Spark is distributed data processing engine which relies a lot on memory available for computation. Also if you have worked on spark, then you must have faced job/task/stage failures due to memory issues. Hence making memory management as one of the key techniques for efficient Spark environment. In this post, we will see how Spark UI can help in understanding your jobs better thereby making performance tuning a process rather than going for trial & error method on adhoc basis.
I know many new spark developers who completely ignore Spark UI and they think they can understand everything the job throws at console. My first recommendation is start using Spark UI and keep it open all the times even when you are not facing any memory issues. As spark developer, you must be comfortable with Spark UI as it gives so much information about your job which you may not know or never bother to know.
Let’s quickly look at some of the tabs you can see in Spark UI and what all information it can give to developers.
1. Jobs
This is the first tab and it gives lot of summarised information on jobs executed in the environment. Some information you can get here is number of Jobs completed, duration for each Job , Job consisted of how many stages & tasks. If you need info on executors, then just click on “Event Timeline” to see graphical view of executors addition and removal. Considering that going forward , we may want to use dynamic allocation for executors , this can tell you a lot about how many executors the system allocated for your job.
In the above screenshot, we can see 2 Executors (Executor 3 & 4) created for this job. Also it took 46 seconds to complete the job with 6 stages and 623 Tasks.
2. Stages
You can get so much information about each stage that was created for the job on this page. Let’s look at the screenshot below:
You can get following information from this page:
1) Number of Completed Stages. In this case it is 6.
2) Duration for each stage. Also you can see that 3 stages ran in parallel as it starts at same time.

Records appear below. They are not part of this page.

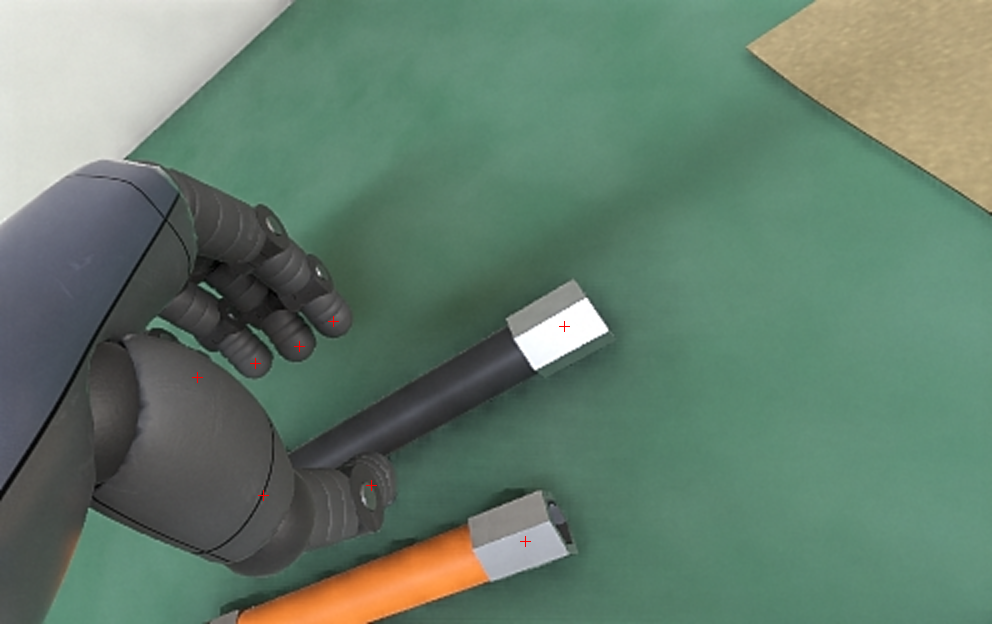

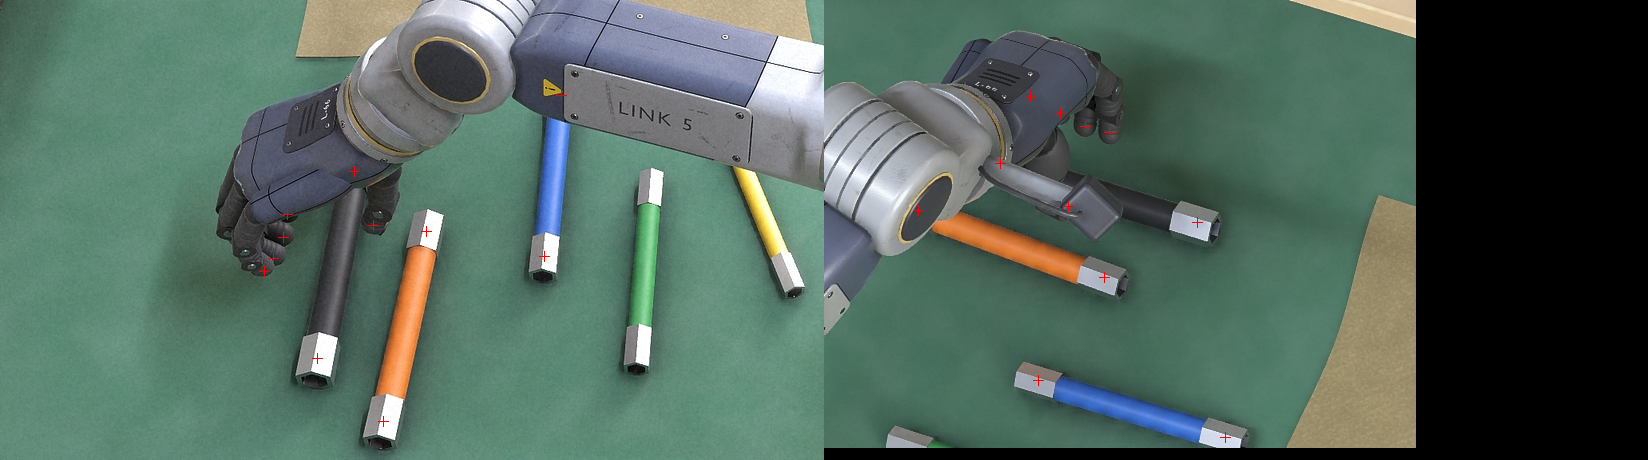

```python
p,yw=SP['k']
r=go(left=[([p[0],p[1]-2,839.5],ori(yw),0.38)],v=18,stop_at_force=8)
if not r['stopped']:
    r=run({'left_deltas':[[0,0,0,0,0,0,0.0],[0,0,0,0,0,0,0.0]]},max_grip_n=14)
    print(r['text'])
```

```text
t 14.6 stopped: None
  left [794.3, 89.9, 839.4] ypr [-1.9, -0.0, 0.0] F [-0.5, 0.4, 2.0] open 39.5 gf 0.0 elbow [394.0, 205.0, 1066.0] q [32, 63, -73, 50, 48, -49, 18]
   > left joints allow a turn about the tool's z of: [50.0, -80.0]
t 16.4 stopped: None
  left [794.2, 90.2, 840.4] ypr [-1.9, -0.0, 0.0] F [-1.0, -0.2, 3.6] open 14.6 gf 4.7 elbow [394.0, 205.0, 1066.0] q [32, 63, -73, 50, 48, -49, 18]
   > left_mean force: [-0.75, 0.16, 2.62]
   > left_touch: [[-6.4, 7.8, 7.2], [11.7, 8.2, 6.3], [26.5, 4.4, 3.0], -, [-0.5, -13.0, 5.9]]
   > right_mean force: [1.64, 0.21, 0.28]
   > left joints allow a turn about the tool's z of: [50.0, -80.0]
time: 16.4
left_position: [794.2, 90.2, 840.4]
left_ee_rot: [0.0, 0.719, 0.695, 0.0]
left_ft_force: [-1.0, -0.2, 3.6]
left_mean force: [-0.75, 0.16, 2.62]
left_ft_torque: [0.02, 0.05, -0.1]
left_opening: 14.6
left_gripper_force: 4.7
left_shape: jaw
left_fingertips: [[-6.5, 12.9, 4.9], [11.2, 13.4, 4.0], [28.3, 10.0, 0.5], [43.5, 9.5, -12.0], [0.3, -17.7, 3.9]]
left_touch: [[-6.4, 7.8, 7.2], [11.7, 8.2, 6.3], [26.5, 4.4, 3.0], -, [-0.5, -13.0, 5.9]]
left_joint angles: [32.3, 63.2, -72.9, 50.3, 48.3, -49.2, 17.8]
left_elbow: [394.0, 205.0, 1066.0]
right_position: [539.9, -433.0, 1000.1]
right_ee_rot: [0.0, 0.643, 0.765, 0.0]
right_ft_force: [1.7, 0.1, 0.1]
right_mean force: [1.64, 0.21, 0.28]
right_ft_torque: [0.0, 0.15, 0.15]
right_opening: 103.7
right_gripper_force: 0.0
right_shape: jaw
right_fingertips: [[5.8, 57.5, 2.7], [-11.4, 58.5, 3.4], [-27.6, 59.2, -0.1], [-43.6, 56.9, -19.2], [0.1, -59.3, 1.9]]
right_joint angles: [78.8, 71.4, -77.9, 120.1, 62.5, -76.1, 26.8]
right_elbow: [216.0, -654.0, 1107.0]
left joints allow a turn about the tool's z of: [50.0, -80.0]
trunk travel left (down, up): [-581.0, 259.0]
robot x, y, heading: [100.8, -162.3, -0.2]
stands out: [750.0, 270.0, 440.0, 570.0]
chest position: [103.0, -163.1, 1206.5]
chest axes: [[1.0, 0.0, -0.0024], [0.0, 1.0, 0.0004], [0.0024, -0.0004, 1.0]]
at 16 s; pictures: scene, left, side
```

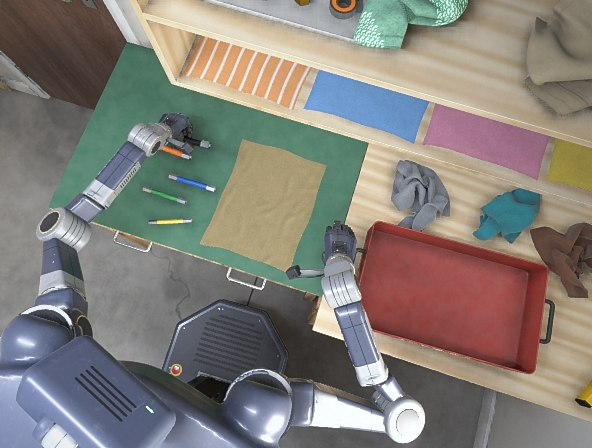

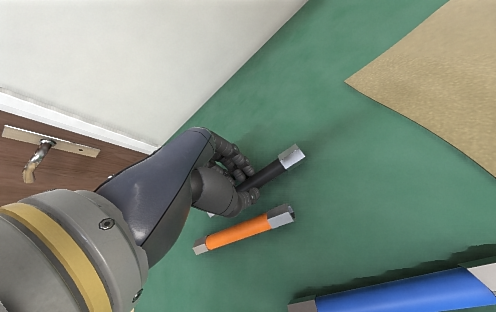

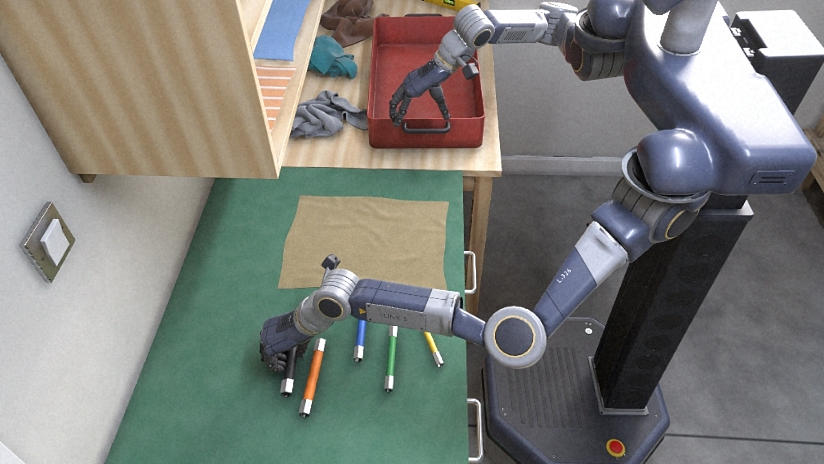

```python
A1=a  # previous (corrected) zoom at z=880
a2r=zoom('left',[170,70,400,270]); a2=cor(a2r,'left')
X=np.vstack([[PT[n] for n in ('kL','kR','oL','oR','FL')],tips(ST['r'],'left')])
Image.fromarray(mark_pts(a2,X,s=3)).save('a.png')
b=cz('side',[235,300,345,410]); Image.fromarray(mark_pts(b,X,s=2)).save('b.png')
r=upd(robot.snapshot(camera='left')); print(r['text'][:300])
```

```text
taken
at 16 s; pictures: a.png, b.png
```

3) Table Scan Volume:.In this job, spark read data from S3 location. So for S3, default block-size is 64 MB & 128 MB depending on the spark environment. In this case, it is 64 MB. So if you divide file size by 64 MB, you can see the logical partitions is same as tasks created in the Table Scan stage. Example : 547.8/64 = ~9 blocks. Hence 9 tasks created in this stage
4) Shuffle Read/Write. One can also check how much volume of data was Read or Write during redistribution of data or in other words Shuffle phase. This is very important information as it allows one to identify proper number of shuffle partitions required for this job. Default value of shuffle partitions (spark.sql.shuffle.partitions) is 200 which is clearly way too much for the job in this example. You can change number of shuffle partitions anytime in the job.
3. Environment
Check for all the default values and custom values set for various configuration parameters that your job used for execution. This gives lot of information and you should be well aware of few key parameters related with executors, drivers, memory management, shuffle partitions etc.
4. SQL
It gives you the detailed DAG (Direct Acyclic Graph) for the query. This directly refer to the execution plan optimizer prepared to complete this job. At every step you can see how many rows are impacted and what operation/transformation was applied to RDD. Let’s look at the screenshot below:
You can classify any SQL tuning activity into broadly 3 categories : efficient File/Table Scan , Optimising Joins & well planned other operations like Aggregation, Filters etc.
Efficient file/table scan
- you can try use compression to reduce the size.
- convert to another optimised formats like parquet.
- split single file to multiple parts however avoid small file parts.
- increase block-size to create less tasks
Optimising Joins
- Broadcast Join is the recommended one whenever possible. Reducing the scan size can directly help in accommodating more tables to be broadcasted. Also default value (spark.sql.autoBroadcastJoinThreshold) is 10MB which can be increased to include more bigger tables. However avoid broadcasting big tables as it may result in errors. Sometimes merge join is better and infallible.
- Most of the tuning techniques applicable to other RDBMS are also true in Spark like partition pruning, using buckets , avoid operations on joining columns etc.
- Shuffle Strategy we have seen earlier in the post that default value of 200 partitions was way too much for the shuffle data volume. So keeping optimised value for shuffle partitions can make the most significant improvement in query performance. Single partition cannot be more than 2 GB else it will result in fatal error.
Number of Cores & Executors
Setting right value of cores & executors is never ending discussion. You can find lot of posts on web which will tell the maths to come up with right number of executors & memory. However practically this may not help a lot. Sometimes you may need a “fat” executor while most of the time “thin” executor shall work perfectly fine. In short, one configuration may not fit all situations.So you may have to do some trial & error method here. I will prefer to keep dynamic allocation enabled and cores per executors to 4 and then play with executor memory for your job.
Let’s look at the screenshot below which shows change in DAG after doing 2 changes – converting file type to parquet from csv and increasing broadcast join threshold value.
Hope this post helps you in your Spark tuning activity. Feel free to share more tuning exercise which you generally do in Spark with us.